Langsung ke konten utama

Aku dan Sepotong Buletin




Woks

Aku memang tidak bisa dipisahkan dengan dunia bacaan entah dalam bentuk apapun termasuk buletin. Padahal aku bukan tipe orang yang rakus dengan membaca akan tetapi jika berkaitan dengan bacaan hasratku begitu tinggi. Tidak peduli seberapa recehnya tulisan dalam karya tersebut yang jelas aku pasti melahapnya juga. Bagiku dunia membaca dan karyanya harus dihargai sehingga bagaimana pun juga buletin dan membaca adalah lebih baik daripada berakhir di tempat sampah atau menjadi bungkus gorengan.

Aku sering berpikir sejak kapan menyukai buletin untuk dikonsumsi sebagai bacaan. Sekian lama aku renungi ternyata faktornya adalah bapak. Ya, bapak ternyata sudah sejak lama memprovokasi ku untuk membaca. Bahkan hingga saat ini aku masih ingat kata-katanya "jangan lupa di manapun tempatnya kamu harus rajin membaca, bacalah apapun, pungutlah segala bacaan yang kau temui termasuk sobekan koran, majalah dan buletin". Kata-kata ternyata masih menjadi energi hingga hari ini.

Saat aku duduk di bangku kuliah ternyata aku menjadi predator buletin atau apapun itu yang berkaitan dengan sumber bacaan. Disaat para mahasiswa acuh ketika ada majalah kampus yang gratis misalnya, aku justru sangat antusias mendapatkan karya tersebut. Maklum bagiku menulis di majalah tersebut pastilah tidak mudah dan kita memang harus menjadi apresiatornya. Tidak hanya itu ketika aku tidak masuk kelas karena telat atau dilarang oleh dosen justru perpustakaan adalah tempat pelarianku. Walaupun perpus kampus pada saat itu masih sempit dan panas tapi aku menikmati berada di sana. Membaca itulah salah satu hukuman karena ketidakmampuan ku untuk masuk tepat waktu.
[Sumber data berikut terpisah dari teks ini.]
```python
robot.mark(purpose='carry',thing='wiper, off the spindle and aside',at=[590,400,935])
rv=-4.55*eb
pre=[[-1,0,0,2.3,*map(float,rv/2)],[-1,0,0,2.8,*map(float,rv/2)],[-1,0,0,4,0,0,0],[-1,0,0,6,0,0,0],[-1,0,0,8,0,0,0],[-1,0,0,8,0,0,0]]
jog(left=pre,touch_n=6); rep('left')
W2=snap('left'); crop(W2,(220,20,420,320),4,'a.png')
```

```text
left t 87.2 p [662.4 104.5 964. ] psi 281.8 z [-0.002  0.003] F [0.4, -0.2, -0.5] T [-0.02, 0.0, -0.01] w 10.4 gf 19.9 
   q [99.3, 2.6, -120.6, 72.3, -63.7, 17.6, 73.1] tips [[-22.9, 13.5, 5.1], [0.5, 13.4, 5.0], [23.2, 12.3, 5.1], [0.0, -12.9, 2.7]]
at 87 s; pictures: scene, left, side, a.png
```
Kini aku menjelma menjadi semacam filateli bagi lembaran-lembaran buletin. Bahkan aku tidak hanya mencatat nama buletin yang berkembang di kampus tapi juga aku rajin mengoleksinya. Ironi di saat mahasiswa lain tak memperdulikan justru akulah yang merawat semua buletin itu. Beberapa nama buletin yang masih ku simpan di antaranya: Al Irfan DEMA FUAD, News Camp LPM Dimensi, el Qish DEMA FASIH, Aufklarung PKFT IAIN TA, Tasawuf Psikoterapi - Al Fana HMJ TP, Al Bayan - Al Ishraqy HMJ IAT, Buletin Manajemen Dakwah bahkan buletin Al Islam dan Kaffah milik HTI pun tak luput aku koleksi.

Soal buletin Al Islam HTI mengapa aku memilikinya? ceritanya dulu ketika awal masuk ke IAIN Tulungagung sekitar tahun 2015 aku yang polos itu suka membantu seorang teman yang ternyata aktivis HTI. Tanpa punya rasa curiga aku enjoy saja membantu mendistribusikan buletin tersebut. Yang ku pikirkan saat itu hanya buletin tersebut pasti terdapat kata "jangan dibaca saat khutbah berlangsung, tolong disimpan di tempat yang baik karena ada ayat suci Alquran". Tapi yang membuatku janggal adalah si temanku itu malah membagikanya dengan cara disebar di sepanjang jalan depan halaman masjid? Cerita ini panjang, intinya aku menyimpan buletin tersebut sebagai artefak peradaban bahwa dulu aku pernah punya cerita demikian lalu selanjutnya tak lain karena aku pecinta buletin tanpa membedakan dari mana rahim yang melahirkannya.

Tidak lupa buletin berbasis online seperti Sastragama LPM Aksara FUAD, Hakasi ForMaSi, JMP Progresif, Verstehen HMJ AFI, AlKohol, Buletin BAYU IMAKA, Buletin Ngaceng dan Saujana Radio Genius fm juga aku masih mengoleksinya di folder pdf khusus buletin. Tentu di antara deretan nama buletin tersebut mengalami pasang surut ada yang masih eksis dan ada yang mati suri bahkan mati entah kapan bangkit lagi. Faktornya lagi-lagi karena SDM penulis yang langka dan ketidakmampuan untuk terus belajar serta menganggap bahwa buletin itu penting.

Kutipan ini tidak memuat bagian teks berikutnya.